We’ve all heard Keith Hernandez [1] say it, that common word that a California accent (or maybe it’s just Keith being Keith) strips of one familiar consonant. And Lord knows we felt it on a long Sunday that wound up for naught.
The Mets took walks. and the Mets pounded balls all over Busch Stadium against a Cardinals team they’d manhandled to the tune of nine straight wins. But not Sunday — nope, on Sunday they wound up a run in arrears in the afternoon, and then again in the evening.
The first game was more interesting than the second, as it brought the at least moderately heralded debut of Blade Tidwell [2], who looks about nine years old, with a funny way of repositioning his feet on the rubber that makes it look like he’s sliding sideways along a track built into the mound, like one of those hockey players in an old 70s tabletop game.
Tidwell’s final line was ugly, but I thought he actually pitched pretty well: He was a mess in the first, with his fastball elevated and no location on his offspeed pitches, but that’s to be expected. After that he was better, but undone by dinks and dunks over the infield, and a couple of pitches he put more or less where he wanted them in crisis situations, only to have the Cardinals convert them. Meanwhile, Erick Fedde walked five and got hit hard, but wound up only a little damp while Tidwell got drenched.
The Mets mounted a furious comeback in the eighth against old pal Phil Maton [3] and JoJo Romero, and loaded the bases with one out and Pete Alonso [4] coming up. Alonso put together yet another terrific AB, and on 3-2 Romero threw Pete a slider low and away, the kind of pitch that’s sent the Polar Bear crashing through the ice in previous seasons. This time Alonso spat on it, which was good; unfortunately it caught the tiniest sliver of the plate for strike three, which was bad.
The ninth was even more horrifying: Against Ryan Helsley [5] the Mets got a leadoff single but then saw Luis Torrens [6] miss a hanger, Jeff McNeil [7] hit a bolt of a line drive directly at the right fielder, and Luisangel Acuna [8] pop out to end the game [9].

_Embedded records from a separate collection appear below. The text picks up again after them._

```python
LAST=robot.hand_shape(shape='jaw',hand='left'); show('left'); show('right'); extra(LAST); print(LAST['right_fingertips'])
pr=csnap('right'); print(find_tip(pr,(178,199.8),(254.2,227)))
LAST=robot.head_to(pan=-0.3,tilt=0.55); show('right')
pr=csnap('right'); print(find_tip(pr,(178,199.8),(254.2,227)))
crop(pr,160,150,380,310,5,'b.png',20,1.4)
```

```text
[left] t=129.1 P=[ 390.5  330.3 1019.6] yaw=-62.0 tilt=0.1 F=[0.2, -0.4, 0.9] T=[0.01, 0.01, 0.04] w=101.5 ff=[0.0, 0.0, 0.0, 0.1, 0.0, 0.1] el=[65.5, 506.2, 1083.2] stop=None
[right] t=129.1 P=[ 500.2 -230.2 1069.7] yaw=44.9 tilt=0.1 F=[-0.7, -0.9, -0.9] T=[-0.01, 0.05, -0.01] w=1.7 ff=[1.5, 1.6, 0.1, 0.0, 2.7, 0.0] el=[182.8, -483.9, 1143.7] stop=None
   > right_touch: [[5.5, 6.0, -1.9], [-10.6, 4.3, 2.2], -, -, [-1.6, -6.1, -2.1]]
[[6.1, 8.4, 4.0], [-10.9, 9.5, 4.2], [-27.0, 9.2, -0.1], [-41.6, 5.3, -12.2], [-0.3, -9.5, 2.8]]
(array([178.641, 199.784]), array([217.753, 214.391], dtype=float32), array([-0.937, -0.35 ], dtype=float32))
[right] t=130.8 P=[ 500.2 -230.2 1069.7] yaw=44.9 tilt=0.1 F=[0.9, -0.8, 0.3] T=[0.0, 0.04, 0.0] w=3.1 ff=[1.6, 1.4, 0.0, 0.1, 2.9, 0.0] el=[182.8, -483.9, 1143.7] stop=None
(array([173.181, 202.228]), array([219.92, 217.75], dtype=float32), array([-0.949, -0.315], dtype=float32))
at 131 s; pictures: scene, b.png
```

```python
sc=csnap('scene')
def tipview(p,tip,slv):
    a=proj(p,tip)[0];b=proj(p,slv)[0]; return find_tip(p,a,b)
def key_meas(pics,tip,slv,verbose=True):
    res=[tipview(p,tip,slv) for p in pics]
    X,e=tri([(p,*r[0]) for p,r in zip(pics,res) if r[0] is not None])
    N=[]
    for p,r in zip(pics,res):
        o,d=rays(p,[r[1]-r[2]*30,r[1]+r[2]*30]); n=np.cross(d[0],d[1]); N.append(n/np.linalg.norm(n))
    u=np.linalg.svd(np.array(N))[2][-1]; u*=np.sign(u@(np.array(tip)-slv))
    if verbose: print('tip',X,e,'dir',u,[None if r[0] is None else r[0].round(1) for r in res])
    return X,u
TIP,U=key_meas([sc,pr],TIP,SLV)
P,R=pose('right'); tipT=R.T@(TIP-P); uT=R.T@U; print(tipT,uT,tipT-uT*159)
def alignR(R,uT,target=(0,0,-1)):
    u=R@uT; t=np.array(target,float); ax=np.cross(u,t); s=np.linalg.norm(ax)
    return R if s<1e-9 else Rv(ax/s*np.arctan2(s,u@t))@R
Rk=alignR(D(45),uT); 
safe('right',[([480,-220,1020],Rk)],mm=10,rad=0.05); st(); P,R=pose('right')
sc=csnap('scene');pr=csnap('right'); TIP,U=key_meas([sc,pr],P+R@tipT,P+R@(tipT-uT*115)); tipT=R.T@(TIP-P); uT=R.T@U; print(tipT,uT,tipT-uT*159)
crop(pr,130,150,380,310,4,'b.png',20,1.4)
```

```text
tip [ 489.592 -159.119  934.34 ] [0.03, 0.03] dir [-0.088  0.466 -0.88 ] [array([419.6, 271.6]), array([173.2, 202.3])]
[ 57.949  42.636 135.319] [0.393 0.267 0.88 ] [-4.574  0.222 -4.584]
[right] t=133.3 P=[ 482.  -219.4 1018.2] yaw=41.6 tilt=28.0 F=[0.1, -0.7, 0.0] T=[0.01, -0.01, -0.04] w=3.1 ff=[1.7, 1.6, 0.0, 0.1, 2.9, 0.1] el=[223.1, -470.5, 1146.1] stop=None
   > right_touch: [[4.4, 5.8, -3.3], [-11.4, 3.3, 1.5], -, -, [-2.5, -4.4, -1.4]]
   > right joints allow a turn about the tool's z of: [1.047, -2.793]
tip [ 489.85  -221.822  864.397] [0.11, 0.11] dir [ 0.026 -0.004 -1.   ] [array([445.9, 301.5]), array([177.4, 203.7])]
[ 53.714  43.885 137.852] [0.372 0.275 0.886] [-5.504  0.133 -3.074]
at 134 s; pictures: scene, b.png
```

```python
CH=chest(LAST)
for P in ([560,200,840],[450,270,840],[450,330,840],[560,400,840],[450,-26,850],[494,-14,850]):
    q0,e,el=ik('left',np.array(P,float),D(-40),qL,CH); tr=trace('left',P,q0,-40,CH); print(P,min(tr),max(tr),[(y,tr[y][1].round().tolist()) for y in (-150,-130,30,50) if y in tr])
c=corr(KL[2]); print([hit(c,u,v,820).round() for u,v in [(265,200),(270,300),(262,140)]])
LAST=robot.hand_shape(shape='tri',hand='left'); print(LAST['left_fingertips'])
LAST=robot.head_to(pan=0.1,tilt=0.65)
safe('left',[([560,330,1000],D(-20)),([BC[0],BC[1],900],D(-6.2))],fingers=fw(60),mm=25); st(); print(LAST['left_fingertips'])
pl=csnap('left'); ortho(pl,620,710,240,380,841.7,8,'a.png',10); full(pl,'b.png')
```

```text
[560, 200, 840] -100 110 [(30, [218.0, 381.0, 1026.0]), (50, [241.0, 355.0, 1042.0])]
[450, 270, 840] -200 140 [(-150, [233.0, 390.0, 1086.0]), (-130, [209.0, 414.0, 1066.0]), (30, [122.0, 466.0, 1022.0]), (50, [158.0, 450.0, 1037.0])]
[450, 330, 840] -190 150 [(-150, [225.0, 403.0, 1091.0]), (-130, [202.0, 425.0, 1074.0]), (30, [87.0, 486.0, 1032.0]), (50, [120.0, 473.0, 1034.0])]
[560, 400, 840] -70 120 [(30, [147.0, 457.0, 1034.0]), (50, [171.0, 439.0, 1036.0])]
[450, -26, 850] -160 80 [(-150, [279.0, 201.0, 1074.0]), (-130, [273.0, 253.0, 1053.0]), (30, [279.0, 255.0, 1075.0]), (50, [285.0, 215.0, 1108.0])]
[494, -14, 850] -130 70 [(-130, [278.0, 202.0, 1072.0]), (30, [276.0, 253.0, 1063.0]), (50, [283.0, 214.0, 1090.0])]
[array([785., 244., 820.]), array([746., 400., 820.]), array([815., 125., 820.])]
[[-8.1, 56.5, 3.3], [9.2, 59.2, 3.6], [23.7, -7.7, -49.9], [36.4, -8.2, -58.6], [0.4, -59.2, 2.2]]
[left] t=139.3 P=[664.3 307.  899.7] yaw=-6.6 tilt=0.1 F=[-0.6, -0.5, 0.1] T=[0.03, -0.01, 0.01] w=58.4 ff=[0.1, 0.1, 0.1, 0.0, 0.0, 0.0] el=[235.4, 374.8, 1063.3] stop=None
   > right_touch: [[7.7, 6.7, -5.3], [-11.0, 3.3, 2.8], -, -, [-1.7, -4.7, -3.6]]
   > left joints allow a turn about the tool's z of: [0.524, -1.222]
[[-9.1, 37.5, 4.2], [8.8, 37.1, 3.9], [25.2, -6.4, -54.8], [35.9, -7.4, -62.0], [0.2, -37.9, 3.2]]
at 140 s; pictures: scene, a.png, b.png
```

Buzzard’s luck, and then we all got two hours to fume about it before watching the second game, which in the early going was like watching two drunks wail away at each other in a roadhouse parking lot. Neither Tylor Megill [10] nor Andre Pallante [11] was any good, leaving the game tied 4-4 after three. Then the Cardinals called on Michael McGreevy [12], who was wonderful in his season debut, cooling down the Met offense.
That offense ran hot but also hideously inefficient: The Mets left 10 on base and once again kept rocketing balls right at people, with Juan Soto [13] particularly unlucky in this regard. Though not quite as unlucky as the little girl in a front-row seat who wound up flattened by Nolan Arenado [14] through the netting on a great catch in the eighth against Soto. In the aftermath Arenado looked horrified while the girl looked cosmically nonplussed, as you might if a large baseball player suddenly came out of the sky to Panini-press you into your seat. Fortunately all involved were OK, with the exception of Soto’s BABIP.
It was that kind of day. The Mets lost, then lost again [15], and looked supremely frustrating in doing so. Or, sorry, make that fustrating.